L'industrie pharmaceutique implantée dans les pays du Maghreb, qu'elle soit nationale ou internationale, est diverse tant par ses origines historiques que par sa capacité à évoluer et à s'adapter aux récentes exigences réglementaires

Si certes, les sites de production installés au Maroc ont été les premiers du Maghreb, fruits de pharmaciens pour la plupart formés en France, ils pêchent, à la différence des sites algériens et tunisiens, par diverses pratiques qui les pénaliseront à terme s'ils n'en prennent pas conscience : celle tout d'abord de la transmission de sites, créés par des fondateurs historiques, à des successeurs familiaux ou non. Les premiers ont fait fortune et se contentent de la gérer, et ne maîtrisent pas toujours les évolutions techniques, technologiques et réglementaires. Ils ont quitté leurs petits sites historiques pour construire des usines modernes dans les banlieues de Casablanca ou de Rabat. J'ai souvenir d'un industriel fondateur, souhaitant agrandir son site, qui, connaissant mon passé industriel et mes relations avec les équipementiers, me sollicita pour que je lui propose des machines « up to date ». Et comme je lui demandais pour quels types de process et donc de technologies, il coupa court à mes nombreuses questions en me disant « mettez-moi un peu de tout !». La génération suivante tardant à prendre les rênes, on constate que, pendant ce temps, les autres pays du Maghreb rattrapent leur relatif « retard » et anticipent, par le biais de joint-ventures ou d'associations avec des internationaux.
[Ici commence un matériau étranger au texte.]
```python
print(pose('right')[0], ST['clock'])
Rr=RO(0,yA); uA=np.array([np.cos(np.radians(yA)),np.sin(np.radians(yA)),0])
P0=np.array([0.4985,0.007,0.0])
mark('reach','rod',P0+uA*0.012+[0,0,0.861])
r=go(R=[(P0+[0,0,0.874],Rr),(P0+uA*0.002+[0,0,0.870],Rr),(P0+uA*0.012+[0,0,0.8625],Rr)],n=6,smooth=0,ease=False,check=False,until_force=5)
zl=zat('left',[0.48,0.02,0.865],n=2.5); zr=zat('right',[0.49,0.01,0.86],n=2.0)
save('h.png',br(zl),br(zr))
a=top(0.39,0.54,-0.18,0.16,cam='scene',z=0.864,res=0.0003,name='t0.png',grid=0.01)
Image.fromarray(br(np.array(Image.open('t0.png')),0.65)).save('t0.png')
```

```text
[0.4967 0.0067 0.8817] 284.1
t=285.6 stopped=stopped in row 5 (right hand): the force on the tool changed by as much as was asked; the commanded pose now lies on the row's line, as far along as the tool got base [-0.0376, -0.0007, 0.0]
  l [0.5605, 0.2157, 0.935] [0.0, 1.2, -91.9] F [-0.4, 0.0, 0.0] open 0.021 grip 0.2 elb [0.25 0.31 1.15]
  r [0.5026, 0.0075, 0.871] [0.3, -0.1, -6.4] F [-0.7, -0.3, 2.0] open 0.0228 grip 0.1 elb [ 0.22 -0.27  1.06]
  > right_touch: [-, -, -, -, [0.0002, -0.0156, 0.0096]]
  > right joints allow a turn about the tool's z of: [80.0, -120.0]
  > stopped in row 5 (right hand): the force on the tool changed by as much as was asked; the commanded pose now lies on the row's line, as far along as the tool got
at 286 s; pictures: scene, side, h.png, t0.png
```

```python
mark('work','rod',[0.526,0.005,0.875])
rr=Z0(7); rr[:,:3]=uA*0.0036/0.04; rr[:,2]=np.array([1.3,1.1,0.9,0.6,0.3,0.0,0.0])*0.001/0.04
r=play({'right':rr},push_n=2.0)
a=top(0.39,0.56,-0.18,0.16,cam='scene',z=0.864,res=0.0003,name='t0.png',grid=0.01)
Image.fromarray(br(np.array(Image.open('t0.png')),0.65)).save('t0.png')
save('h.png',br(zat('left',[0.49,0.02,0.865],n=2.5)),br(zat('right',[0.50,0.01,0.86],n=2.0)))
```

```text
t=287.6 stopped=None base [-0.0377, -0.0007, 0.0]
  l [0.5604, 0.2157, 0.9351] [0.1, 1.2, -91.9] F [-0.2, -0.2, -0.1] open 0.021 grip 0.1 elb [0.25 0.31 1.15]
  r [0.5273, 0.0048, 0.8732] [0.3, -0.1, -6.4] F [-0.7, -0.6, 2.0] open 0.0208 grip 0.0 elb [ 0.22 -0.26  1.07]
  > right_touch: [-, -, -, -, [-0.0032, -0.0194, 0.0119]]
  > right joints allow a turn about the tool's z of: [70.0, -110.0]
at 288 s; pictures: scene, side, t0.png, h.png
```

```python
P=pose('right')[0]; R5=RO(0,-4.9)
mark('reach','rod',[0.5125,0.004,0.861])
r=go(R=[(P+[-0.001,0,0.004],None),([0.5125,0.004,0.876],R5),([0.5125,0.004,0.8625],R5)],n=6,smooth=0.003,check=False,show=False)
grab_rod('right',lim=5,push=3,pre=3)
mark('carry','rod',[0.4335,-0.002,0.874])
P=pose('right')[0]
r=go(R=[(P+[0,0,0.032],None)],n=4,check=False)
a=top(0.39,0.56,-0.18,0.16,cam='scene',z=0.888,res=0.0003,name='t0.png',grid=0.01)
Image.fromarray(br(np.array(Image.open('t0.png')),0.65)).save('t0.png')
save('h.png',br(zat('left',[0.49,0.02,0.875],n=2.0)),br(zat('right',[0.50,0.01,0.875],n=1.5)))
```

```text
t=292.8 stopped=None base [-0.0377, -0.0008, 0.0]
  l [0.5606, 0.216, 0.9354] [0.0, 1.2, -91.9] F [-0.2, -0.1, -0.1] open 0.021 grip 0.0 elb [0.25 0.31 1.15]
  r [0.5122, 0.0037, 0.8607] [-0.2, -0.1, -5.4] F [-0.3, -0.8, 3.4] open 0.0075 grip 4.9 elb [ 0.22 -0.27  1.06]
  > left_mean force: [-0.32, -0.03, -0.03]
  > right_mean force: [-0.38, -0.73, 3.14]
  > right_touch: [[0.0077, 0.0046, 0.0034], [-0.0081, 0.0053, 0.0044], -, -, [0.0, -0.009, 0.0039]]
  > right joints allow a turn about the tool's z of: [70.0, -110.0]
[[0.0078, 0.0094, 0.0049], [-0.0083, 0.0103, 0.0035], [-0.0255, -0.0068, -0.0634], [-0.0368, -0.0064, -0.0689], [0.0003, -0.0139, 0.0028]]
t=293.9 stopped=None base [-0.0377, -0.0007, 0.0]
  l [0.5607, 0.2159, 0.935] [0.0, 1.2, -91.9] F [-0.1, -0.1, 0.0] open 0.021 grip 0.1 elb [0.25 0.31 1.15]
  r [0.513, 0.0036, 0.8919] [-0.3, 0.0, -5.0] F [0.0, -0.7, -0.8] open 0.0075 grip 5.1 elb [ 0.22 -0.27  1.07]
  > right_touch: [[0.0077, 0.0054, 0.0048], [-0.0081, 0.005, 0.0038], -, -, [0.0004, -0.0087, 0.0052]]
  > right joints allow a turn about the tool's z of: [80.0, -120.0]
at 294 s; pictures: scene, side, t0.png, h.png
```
Une autre pratique est celle de la formation des personnels de production. Autant les nationaux et internationaux au Maroc reconnaissent que la formation n'est pas réellement pour eux un sujet de préoccupation, autant l'émergence de besoins explicites de formation est de plus en plus visible en Algérie ou en Tunisie, exprimant ainsi une vraie volonté de mettre en adéquation les normes des sites de production avec les compétences des « opérateurs ». De récentes structures en Algérie comme Wanylab, et ses partenaires, ou l'Institut des métiers de la santé (IMS) en Tunisie, proposent des formations, intra ou inter, couvrant tous les métiers de la production pharmaceutique. Une dernière pratique, parmi de nombreuses autres, concerne la volonté des industriels algériens et tunisiens de produire des médicaments, essentiellement des génériques, en tous points identiques aux princeps. Ainsi, à titre d'exemple, le Laboratoire national de contrôle algérien a initialisé le principe de la recherche de bio-équivalence pour tout produit fabriqué localement, selon la méthodologie européenne bien connue. Un projet identique avait émergé au Maroc et personne n'est en capacité de dire à quel stade il en est.

Gageons toutefois qu'une saine et efficace émulation économique boostera cette industrie maghrébine au service de la santé, d'abord de leur pays, puis de ceux limitrophes.